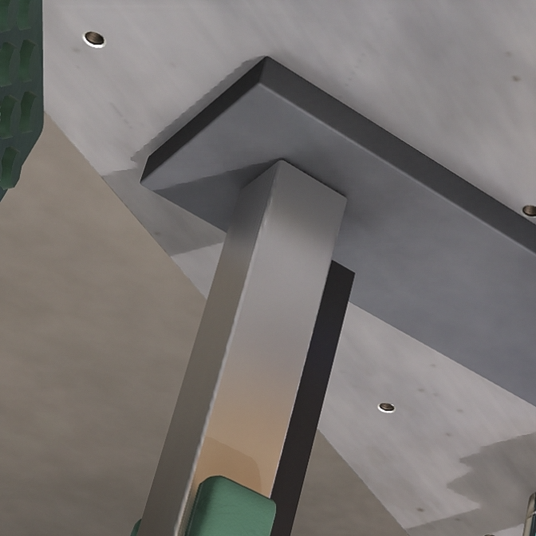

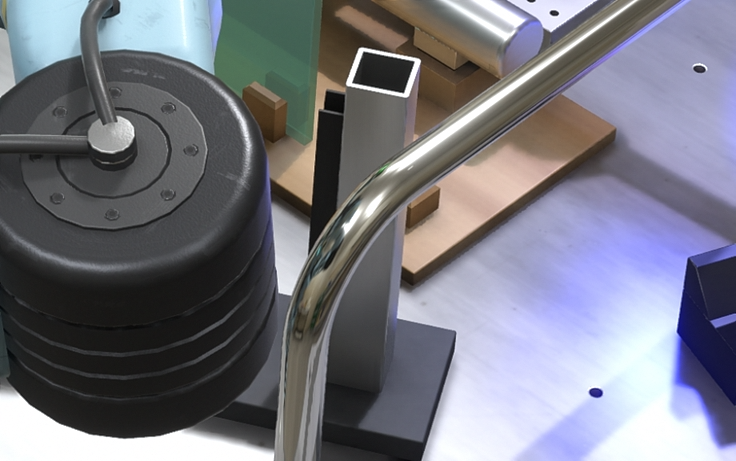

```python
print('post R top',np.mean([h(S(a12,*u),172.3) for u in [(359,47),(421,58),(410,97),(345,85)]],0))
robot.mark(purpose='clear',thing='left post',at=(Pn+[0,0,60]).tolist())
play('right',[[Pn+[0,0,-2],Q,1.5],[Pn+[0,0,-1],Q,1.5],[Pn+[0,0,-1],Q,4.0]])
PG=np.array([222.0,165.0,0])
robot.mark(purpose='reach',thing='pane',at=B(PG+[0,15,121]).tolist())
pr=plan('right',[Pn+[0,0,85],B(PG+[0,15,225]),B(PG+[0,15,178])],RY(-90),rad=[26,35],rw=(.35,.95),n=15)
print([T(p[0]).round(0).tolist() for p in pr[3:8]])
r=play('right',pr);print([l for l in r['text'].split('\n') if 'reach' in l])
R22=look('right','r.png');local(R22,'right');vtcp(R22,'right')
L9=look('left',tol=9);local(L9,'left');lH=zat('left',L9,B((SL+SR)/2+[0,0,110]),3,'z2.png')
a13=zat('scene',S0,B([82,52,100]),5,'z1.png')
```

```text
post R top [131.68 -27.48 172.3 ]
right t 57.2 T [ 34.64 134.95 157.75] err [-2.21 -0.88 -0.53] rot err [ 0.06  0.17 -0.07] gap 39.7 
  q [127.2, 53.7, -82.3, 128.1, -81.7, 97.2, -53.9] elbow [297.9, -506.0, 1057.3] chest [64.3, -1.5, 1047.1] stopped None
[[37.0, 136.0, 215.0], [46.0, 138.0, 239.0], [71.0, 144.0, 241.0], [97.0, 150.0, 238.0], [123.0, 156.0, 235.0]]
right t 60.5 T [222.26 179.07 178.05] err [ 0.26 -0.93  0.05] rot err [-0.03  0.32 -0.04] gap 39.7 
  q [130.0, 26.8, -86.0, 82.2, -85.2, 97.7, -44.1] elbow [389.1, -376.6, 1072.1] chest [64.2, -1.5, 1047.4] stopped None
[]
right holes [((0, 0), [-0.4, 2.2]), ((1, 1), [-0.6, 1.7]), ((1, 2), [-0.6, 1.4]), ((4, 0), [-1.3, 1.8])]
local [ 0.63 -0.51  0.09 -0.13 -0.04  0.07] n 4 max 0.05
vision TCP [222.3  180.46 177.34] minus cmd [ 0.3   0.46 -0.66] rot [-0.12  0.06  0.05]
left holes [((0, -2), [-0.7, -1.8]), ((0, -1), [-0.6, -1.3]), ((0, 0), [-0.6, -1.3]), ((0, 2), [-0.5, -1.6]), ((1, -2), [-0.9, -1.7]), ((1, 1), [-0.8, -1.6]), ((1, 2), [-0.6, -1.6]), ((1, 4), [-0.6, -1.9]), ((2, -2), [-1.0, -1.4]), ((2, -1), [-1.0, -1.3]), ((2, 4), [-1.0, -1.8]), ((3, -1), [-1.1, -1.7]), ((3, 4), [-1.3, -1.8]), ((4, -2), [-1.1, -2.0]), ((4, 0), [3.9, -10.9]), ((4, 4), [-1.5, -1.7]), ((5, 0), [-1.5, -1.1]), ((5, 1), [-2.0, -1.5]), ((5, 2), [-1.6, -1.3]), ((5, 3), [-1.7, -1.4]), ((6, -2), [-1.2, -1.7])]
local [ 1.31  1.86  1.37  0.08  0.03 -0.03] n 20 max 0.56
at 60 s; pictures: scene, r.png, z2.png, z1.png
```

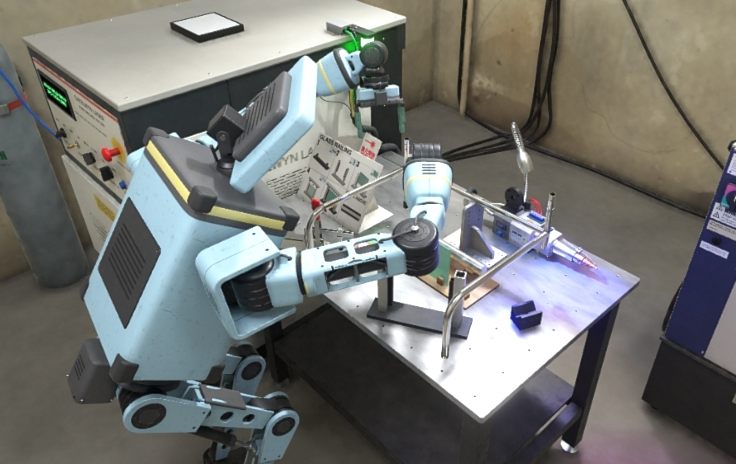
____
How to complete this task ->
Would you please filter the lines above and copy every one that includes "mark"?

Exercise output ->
robot.mark(purpose='clear',thing='left post',at=(Pn+[0,0,60]).tolist())
robot.mark(purpose='reach',thing='pane',at=B(PG+[0,15,121]).tolist())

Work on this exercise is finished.